Last month. Chennai-based Zoho surpassed 100 million million users across over 55 business applications. The landmark comes less than a year since the company announced, in November, that achieved $1 billion in revenue.
The last few years have seen Zoho Corp register prolific growth on the sales and user-count front. For context, it surpassed the 1 million user-count mark in 2008. Its last 50 million users were on-boarded in only the last five years.
The company has also made rapid strides in the enterprise, or the "upmarket" segment, in India, with a 3-year CAGR of 65 percent. Zoho supports over 7 lakh businesses across more than 150 countries, with India continuing to be one of the fastest-growing among the lot.

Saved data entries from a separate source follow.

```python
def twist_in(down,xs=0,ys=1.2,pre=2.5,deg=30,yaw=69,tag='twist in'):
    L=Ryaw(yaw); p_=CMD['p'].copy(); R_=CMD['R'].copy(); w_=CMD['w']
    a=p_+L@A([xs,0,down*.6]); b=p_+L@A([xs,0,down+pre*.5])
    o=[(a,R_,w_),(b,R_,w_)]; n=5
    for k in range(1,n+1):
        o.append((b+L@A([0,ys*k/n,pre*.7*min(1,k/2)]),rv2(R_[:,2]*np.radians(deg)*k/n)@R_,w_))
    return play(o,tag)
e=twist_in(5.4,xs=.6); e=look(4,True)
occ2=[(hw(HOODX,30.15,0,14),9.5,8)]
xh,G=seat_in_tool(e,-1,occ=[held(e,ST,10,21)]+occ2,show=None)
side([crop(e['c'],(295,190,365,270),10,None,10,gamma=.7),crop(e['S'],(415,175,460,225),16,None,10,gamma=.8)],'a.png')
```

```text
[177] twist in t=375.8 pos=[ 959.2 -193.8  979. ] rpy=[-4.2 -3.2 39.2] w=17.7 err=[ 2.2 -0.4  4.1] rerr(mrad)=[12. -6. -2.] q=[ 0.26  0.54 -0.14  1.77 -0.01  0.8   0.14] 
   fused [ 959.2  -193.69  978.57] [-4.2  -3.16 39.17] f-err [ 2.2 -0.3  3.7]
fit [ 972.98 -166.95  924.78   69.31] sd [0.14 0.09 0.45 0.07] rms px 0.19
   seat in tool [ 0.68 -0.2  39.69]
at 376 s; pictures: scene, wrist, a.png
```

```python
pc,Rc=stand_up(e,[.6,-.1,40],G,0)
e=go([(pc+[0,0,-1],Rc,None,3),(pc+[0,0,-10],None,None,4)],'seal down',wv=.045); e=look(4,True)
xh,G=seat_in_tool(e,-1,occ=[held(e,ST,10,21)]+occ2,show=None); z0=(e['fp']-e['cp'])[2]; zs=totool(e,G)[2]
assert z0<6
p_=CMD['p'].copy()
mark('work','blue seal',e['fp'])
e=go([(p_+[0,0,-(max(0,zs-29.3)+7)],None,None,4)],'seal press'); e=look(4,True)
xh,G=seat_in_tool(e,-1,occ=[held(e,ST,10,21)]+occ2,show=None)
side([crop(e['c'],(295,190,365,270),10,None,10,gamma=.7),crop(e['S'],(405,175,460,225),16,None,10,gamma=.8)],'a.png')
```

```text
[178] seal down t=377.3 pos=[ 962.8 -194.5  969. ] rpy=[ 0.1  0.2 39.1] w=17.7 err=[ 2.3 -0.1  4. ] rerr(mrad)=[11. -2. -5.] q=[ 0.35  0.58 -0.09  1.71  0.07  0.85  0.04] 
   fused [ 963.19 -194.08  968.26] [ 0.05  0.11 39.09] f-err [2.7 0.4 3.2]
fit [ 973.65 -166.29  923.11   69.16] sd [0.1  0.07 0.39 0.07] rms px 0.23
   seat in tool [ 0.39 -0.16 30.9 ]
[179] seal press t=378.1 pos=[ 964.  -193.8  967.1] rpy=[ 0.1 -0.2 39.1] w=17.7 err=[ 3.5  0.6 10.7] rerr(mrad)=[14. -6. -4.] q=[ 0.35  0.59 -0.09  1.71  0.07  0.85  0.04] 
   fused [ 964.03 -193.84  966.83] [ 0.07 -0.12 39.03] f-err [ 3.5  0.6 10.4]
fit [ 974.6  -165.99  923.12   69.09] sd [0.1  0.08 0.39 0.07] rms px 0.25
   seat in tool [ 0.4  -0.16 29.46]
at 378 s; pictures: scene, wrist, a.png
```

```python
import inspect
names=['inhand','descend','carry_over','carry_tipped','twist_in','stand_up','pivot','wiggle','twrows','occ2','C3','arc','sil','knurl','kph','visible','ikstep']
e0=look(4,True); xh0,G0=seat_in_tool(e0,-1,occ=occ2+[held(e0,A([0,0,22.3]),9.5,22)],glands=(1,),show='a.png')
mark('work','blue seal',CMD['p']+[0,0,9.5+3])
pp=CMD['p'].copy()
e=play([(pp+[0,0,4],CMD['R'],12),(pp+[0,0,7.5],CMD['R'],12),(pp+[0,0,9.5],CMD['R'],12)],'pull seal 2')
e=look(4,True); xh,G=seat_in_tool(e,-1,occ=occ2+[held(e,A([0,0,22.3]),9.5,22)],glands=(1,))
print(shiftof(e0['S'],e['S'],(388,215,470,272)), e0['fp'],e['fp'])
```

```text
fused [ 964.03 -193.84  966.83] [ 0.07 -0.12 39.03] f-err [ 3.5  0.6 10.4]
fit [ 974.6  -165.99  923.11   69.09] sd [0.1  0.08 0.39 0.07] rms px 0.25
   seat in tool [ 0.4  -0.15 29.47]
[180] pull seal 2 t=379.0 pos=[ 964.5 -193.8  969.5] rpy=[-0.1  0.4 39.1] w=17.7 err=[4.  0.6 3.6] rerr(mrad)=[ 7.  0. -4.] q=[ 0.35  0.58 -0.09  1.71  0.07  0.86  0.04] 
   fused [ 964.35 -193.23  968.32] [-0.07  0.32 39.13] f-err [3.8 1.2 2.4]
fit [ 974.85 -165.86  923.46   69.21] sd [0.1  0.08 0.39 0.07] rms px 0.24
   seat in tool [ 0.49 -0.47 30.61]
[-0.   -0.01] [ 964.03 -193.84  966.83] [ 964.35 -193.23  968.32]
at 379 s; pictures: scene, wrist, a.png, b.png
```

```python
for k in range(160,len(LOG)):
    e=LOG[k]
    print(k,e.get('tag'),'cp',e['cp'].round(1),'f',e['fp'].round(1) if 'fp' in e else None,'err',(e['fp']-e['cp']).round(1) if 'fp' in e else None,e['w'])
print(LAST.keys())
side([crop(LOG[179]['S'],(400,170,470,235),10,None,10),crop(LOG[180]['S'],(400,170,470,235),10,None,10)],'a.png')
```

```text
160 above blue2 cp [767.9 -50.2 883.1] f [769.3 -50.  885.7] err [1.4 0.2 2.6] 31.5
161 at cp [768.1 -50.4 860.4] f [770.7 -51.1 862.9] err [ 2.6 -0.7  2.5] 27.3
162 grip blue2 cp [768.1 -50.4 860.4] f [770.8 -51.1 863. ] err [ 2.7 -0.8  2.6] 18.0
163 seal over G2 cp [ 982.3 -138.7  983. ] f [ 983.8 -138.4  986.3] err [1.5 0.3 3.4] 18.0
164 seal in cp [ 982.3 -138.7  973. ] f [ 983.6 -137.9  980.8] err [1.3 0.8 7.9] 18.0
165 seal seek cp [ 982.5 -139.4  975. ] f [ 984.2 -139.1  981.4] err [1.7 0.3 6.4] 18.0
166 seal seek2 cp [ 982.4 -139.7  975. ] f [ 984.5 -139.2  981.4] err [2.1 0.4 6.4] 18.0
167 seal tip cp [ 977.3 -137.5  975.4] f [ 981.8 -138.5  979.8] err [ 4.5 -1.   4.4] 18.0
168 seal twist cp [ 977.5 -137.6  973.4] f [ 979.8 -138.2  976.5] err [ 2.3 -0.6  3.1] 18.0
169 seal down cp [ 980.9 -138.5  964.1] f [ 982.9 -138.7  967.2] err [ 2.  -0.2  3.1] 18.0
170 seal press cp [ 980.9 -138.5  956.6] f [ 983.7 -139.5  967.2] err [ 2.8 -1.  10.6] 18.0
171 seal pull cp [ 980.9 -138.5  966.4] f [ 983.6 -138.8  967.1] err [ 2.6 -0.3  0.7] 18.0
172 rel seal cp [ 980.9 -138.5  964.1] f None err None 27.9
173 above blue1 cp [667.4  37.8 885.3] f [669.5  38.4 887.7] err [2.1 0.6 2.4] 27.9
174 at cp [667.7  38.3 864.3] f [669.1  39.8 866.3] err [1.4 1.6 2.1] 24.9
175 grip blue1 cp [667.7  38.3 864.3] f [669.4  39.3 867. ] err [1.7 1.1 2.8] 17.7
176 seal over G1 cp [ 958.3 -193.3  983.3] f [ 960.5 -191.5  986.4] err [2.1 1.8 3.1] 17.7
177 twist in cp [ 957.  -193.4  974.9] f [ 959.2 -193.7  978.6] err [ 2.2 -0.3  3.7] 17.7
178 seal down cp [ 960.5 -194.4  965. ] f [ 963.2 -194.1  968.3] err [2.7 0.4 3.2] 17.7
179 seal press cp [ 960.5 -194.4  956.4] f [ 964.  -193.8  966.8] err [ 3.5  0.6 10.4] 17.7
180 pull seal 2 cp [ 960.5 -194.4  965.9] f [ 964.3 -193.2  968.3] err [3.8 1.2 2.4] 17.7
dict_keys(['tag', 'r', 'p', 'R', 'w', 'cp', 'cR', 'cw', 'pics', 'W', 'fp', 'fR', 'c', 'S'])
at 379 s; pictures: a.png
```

In March this year, a new report from the World Bank warned that the global economy’s “speed limit” — the maximum rate of long-term growth without causing inflation — is set to decline to its lowest point in three decades by 2030.
The report, titled ‘Falling Long-Term Growth Prospects: Trends, Expectations, and Policies,’ provides an extensive evaluation of potential output growth rates in the aftermath of two significant global events — the COVID-19 pandemic and the Russian invasion of Ukraine.
It presents a troubling observation — nearly all of the economic forces that have driven progress and prosperity in the past three decades are diminishing.